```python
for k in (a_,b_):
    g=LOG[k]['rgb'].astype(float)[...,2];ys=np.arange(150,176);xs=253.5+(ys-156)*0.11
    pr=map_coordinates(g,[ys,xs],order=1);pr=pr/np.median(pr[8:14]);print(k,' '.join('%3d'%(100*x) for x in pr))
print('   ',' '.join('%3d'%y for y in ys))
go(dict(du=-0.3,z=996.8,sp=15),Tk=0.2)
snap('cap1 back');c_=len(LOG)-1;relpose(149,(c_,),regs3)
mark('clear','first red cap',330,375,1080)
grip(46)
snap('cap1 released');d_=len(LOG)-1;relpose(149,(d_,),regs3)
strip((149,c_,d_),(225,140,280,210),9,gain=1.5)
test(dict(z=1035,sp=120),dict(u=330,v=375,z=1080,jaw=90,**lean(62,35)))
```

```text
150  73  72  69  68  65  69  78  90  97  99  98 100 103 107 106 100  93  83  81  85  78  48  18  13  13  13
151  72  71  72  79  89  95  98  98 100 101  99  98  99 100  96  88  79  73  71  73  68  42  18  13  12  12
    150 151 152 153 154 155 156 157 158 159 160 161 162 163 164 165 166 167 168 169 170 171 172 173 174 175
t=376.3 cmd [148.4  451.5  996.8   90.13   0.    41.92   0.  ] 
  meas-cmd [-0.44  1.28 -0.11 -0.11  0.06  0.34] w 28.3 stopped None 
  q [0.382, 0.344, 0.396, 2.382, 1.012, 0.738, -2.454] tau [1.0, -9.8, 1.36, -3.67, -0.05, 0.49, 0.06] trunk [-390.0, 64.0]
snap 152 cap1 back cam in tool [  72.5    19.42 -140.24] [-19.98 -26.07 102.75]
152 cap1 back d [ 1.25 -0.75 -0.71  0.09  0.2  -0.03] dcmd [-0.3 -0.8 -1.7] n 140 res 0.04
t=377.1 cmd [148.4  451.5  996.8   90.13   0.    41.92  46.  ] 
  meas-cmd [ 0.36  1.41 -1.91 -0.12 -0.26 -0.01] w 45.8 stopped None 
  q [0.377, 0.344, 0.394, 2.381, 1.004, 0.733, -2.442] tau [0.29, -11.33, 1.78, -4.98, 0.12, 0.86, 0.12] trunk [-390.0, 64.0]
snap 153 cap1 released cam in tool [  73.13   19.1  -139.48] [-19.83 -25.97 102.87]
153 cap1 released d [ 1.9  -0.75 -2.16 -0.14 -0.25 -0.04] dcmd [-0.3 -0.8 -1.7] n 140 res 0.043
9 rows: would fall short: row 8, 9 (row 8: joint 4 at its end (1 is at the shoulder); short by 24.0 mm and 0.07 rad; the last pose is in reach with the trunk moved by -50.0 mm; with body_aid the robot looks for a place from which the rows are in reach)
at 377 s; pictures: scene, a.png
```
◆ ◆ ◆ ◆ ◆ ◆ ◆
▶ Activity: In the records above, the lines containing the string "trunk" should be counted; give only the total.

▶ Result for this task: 3